We have also begun an external audit of Papa John's culture and will address any improvements that are recommended at its conclusion. Our entire leadership team understands the importance of getting our culture and business improvements right.
The Forbes reporting specifically identified Ritchie himself as a Schnatter loyalist "who [helped] enable its 'bro' culture." The CEO is as much on the hook as the former chairman and anticipated poor results sit equally with the management team and its behavior.
Schatter has been vocal about problems he claims are due to management. And he's right, as there are clear issues that the financial results show. Many started on his watch: Schnatter said, "Papa John's has been on the decline for a year-and-a-half to two years," although he was CEO until December of last year and chairman until last month.
But the company hasn't turned around yet and management has set the expectation for it to do even worse.
Bad publicity can hurt a business for a while -- sometimes a long while. When a business keeps heading downhill, there are more fundamental issues.

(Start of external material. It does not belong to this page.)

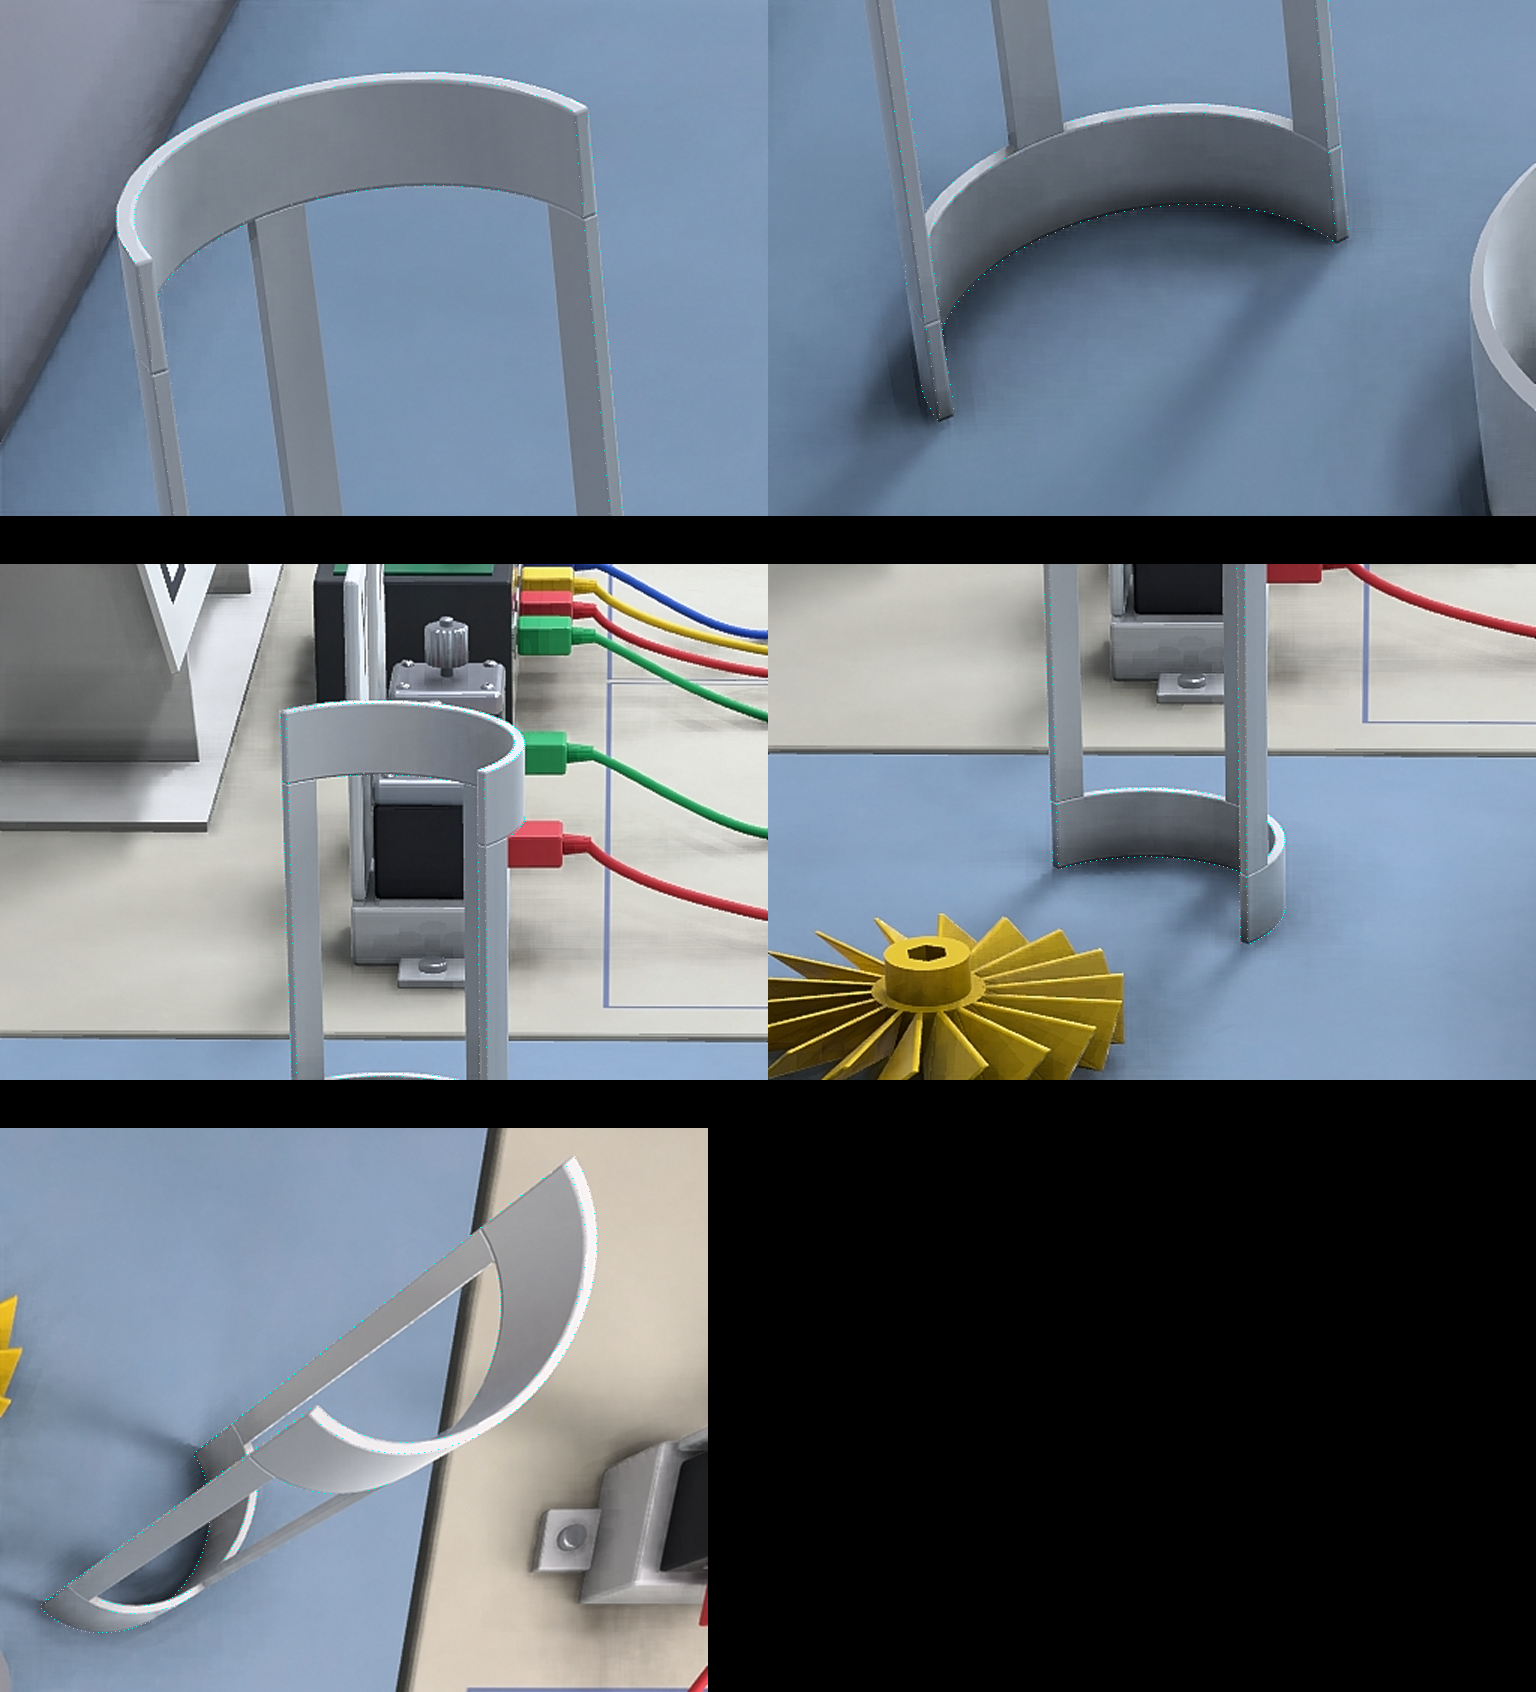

Papa John's had already had started falling further behind competitors Pizza Hut and Domino's, largely because it lacked a value-based message, according to at least one analyst.
A focus on blame stems from a need to protect ego, which frequently is in plentiful supply among people in upper management. Both sides in this conflict don't act as though there are more important things to address. All blame does is waste time if what you really want to do is to improve things.